With the growing penetration of RES, many studies have been conducted to evaluate TOV during an SLG fault. The influence of transformer configuration on TOV was analyzed by [13,14,15,16]; these studies verified the effectiveness for the primary winding grounding of the interconnection transformer. According to the voltage regulation allowance of the American National Standards Institute, the voltage on the healthy phases could rise by 1.82 pu during an SLG fault [13]. Ref. [14] performed a sensitivity analysis of the transformer connections, including Yg–Yg, Yg–D, Y-Yg, D–Yg, D–D, and D–Y, based on sequence equivalent circuits. Furthermore, in [14], the impacts of the sequence reactance ratio of interconnection transformer on TOV were evaluated, presenting the range of effective grounding. In [15], the influences of transformer configurations and NGR adjustments on TOV were investigated based on MATLAB/Simulink. In [16], various conditions, such as transformer grounding, grid connection, feeder capacitor, and load, were further considered based on EMTDC/PSCAD. Moreover, TOV figures were compared in consideration of both rotary-machine-based and stationary-machine-based DGs.

The authors of [17,18,19] examined TOV phenomena in distribution networks with inverter-interfaced DGs. First, [11] presented several factors that trigger TOV. Significant TOV occurred when the load was lower than DG. In [17], TOV might have increased to a maximum of 2.3 pu when the PV inverters were disconnected from the grid during an SLG fault. The authors could reduce TOV duration and the TOV level to 1.79 pu by improving the overvoltage protection algorithm. In [18], maximum peak voltage was measured up to 3.58 times the nominal voltage owing to an SLG fault. In [19], the authors used various commercial inverters to compare and analyze TOV figures. In [20,21,22], the authors proposed mitigation techniques for TOV during PV islanding. Since the TOV analysis under various conditions can help to develop TOV mitigation techniques, an accurate and efficient TOV analysis methodology is required.

This paper presented an efficient and comprehensive analysis methodology on the effect of various parameters and their extensive variations, based on steady-state analysis with sequence equivalent circuits and three-dimensional representations. Note that the proposed methodology was based on a sensitivity analysis with deep and efficient investigations on multi-parameters. In light of extensive research on this topic, the previous studies [13,14,15,16] mainly focused on the impact of DG interconnection transformer configuration on TOV. In comparison, this work investigates various parameters, including the sequence reactance ratio of the interconnection transformer, the ratio of load to DG, and the distance to the fault. In the meantime, [17,18,19] performed time-domain analyses to characterize transient behaviors of TOV. In general, these time-domain analyses were performed under very specific conditions and took a relatively long time for a single simulation. As a result, the time-domain approach is not suitable for observing TOV behaviors according to extensive parameter changes. In this sense, the proposed methodology was primarily based on a steady-state approach that can investigate extensive parameter variations. Besides, [14] analyzed the impacts of the sequence reactance ratio of interconnection transformer on TOV in a two-dimensional graph. In contrast, the proposed methodology presented TOV analysis results in a three-dimensional graph, which enabled more comprehensive and simultaneous analysis on multiple parameters, including, but not limited to, DG types, impedance ratios, load ratios, and distance to faults, relative to a two-dimensional one.

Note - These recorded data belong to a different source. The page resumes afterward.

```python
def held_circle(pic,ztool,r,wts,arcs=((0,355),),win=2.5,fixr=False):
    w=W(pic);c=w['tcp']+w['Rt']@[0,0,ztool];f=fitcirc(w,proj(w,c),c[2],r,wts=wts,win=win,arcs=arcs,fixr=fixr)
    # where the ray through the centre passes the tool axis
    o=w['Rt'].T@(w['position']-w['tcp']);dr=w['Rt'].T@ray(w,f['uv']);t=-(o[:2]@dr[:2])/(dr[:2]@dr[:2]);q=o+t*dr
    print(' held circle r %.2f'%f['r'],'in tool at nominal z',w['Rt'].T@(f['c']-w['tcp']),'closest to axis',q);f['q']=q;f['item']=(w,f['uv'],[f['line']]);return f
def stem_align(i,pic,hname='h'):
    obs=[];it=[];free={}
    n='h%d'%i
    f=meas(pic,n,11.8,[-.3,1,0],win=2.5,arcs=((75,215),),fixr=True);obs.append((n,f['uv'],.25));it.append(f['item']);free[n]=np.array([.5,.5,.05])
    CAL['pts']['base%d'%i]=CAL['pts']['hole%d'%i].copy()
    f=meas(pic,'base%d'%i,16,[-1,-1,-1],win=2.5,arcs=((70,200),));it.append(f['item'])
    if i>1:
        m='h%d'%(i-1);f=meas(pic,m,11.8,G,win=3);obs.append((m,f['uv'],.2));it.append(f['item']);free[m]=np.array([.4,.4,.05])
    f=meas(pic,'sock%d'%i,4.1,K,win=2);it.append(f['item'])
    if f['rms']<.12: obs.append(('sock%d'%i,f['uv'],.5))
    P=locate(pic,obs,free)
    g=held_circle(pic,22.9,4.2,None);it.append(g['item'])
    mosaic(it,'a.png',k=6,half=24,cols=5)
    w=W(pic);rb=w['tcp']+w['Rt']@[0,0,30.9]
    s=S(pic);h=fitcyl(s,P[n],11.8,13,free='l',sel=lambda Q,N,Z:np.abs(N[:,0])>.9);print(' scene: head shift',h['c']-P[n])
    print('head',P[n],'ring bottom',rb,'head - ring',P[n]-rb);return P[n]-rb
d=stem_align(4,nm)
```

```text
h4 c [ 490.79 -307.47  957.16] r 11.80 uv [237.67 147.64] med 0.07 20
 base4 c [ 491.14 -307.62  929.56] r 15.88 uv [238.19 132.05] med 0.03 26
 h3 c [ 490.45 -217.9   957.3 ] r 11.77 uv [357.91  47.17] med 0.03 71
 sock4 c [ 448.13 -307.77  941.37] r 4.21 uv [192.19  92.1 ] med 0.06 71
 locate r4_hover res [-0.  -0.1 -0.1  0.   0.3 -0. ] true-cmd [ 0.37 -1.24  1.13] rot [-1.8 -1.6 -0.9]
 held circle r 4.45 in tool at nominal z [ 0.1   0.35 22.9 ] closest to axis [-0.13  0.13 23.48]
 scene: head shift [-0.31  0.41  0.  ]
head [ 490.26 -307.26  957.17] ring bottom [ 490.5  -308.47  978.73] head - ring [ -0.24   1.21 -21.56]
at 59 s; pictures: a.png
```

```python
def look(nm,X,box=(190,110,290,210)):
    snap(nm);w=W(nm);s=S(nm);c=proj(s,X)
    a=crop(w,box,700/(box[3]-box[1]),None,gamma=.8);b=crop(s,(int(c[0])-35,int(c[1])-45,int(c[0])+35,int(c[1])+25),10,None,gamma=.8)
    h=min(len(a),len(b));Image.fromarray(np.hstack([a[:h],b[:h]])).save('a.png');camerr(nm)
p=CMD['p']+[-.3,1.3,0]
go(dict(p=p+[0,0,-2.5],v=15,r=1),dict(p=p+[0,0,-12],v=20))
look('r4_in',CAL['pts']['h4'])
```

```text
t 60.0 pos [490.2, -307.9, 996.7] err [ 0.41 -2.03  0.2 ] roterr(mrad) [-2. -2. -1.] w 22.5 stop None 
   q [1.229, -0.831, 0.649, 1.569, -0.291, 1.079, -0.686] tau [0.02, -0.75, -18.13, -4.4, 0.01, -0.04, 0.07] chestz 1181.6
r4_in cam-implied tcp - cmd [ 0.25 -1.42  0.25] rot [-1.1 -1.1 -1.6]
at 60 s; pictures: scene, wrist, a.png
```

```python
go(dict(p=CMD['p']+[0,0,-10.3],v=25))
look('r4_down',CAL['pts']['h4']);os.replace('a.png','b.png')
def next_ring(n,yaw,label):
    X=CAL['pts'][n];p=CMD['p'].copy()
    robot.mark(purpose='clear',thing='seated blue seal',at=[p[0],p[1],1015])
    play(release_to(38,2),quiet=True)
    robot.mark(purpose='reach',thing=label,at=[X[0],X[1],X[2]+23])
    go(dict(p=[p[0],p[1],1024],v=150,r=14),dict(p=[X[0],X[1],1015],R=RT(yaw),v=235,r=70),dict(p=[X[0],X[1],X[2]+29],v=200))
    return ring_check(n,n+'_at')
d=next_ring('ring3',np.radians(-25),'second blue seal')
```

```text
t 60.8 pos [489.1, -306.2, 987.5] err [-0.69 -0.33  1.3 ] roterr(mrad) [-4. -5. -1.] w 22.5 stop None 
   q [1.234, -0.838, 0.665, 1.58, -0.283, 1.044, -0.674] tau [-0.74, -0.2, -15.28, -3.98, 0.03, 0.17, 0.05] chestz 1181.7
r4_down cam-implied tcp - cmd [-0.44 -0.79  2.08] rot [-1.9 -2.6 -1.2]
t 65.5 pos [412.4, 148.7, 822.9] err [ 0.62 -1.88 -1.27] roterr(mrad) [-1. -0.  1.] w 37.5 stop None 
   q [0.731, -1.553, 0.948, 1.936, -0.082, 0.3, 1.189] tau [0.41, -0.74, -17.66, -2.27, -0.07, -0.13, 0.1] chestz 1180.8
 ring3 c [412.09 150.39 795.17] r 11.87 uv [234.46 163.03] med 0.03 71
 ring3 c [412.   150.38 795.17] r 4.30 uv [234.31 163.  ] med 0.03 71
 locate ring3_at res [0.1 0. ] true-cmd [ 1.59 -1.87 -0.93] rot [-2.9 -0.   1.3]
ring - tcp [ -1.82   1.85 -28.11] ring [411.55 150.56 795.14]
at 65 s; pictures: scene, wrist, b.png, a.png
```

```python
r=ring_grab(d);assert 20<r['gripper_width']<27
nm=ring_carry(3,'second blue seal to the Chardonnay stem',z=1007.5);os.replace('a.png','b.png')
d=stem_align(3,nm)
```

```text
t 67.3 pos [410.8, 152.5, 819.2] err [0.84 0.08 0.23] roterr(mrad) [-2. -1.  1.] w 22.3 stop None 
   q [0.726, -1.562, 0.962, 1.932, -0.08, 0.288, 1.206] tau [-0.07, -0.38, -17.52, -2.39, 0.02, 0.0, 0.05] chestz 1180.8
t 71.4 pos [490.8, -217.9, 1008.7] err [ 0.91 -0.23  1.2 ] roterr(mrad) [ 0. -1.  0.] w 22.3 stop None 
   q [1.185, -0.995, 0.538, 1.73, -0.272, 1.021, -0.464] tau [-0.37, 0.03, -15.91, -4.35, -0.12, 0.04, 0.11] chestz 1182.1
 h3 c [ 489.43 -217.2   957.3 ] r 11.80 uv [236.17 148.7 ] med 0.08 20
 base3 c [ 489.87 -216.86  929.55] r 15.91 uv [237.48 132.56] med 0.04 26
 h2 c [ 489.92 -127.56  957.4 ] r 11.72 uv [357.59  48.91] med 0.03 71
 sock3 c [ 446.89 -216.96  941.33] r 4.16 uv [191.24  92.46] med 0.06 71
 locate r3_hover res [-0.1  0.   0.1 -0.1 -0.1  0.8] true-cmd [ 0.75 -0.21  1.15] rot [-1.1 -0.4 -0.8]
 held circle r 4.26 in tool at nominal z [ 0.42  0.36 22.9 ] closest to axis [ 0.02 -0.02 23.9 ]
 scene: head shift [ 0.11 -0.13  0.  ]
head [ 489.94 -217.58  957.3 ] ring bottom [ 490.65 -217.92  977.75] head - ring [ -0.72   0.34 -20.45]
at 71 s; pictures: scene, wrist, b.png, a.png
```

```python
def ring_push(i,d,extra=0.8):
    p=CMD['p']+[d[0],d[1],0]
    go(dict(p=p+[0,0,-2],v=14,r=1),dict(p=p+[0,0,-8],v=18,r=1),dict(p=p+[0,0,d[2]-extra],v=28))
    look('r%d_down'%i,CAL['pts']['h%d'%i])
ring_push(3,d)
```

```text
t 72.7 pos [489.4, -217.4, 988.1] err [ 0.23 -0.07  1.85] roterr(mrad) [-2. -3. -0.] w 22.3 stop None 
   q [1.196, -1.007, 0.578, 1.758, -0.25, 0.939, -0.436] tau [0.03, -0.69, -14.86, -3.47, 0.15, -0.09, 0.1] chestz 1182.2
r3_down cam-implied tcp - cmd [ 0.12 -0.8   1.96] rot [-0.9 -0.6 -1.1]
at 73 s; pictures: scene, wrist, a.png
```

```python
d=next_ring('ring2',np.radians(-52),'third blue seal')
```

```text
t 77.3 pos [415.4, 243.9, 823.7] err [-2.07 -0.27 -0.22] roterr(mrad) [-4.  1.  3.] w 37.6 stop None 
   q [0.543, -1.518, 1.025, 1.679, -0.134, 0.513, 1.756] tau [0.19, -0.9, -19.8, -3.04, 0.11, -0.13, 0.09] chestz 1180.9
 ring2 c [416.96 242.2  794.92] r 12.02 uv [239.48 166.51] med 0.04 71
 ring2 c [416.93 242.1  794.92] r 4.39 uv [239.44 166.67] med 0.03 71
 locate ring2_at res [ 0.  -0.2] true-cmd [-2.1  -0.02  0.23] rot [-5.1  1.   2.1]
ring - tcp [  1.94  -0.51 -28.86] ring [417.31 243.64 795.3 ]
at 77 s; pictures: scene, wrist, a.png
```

The main contribution of this work can be summarized as follows:

• This paper analyzed the TOV impacts of multiple parameters: the impedance ratio of interconnection transformers, the ratio of loads to DGs, and the distance to the fault. There have been no such works that considered various parameters at the same time.
• The proposed methodology can investigate extensive multi-parameter variations in TOV analysis, unlike time-domain, detailed simulations.
• The paper also presented TOV analysis results in a three-dimensional graph for comprehensive and simultaneous observations based on multiple parameters. This approach can facilitate the TOV analysis of multi-parameter conditions and the comparison of the fault characteristics of synchronous-machine-based and inverter-based DGs.

This paper is organized as follows. Section 2 describes the formula for the voltage on the healthy phases during an SLG fault and then presents a voltage rise curve depending on the grounding system of transformers. In Section 3, a methodology to evaluate TOV is provided. In Section 4, case study results are presented and observed for both types of DGs. Finally, the paper is concluded in Section 5.

2. Background Theory

The voltage rise change during an SLG fault depends on the grounding system of transformers. As shown in Figure 1, (a) shows a pre-fault condition while (b) and (c) indicate the voltage on the healthy phases when phase A is at ground fault. Figure 1b shows an ungrounded system in which the line-to-neutral voltages on the healthy phases increase to 1.732 times the nominal voltage, which equals to the line-to-line voltage. The application of the effectively grounded system shown in Figure 1c can reduce the voltage rise from 1.732 to 1.38 times.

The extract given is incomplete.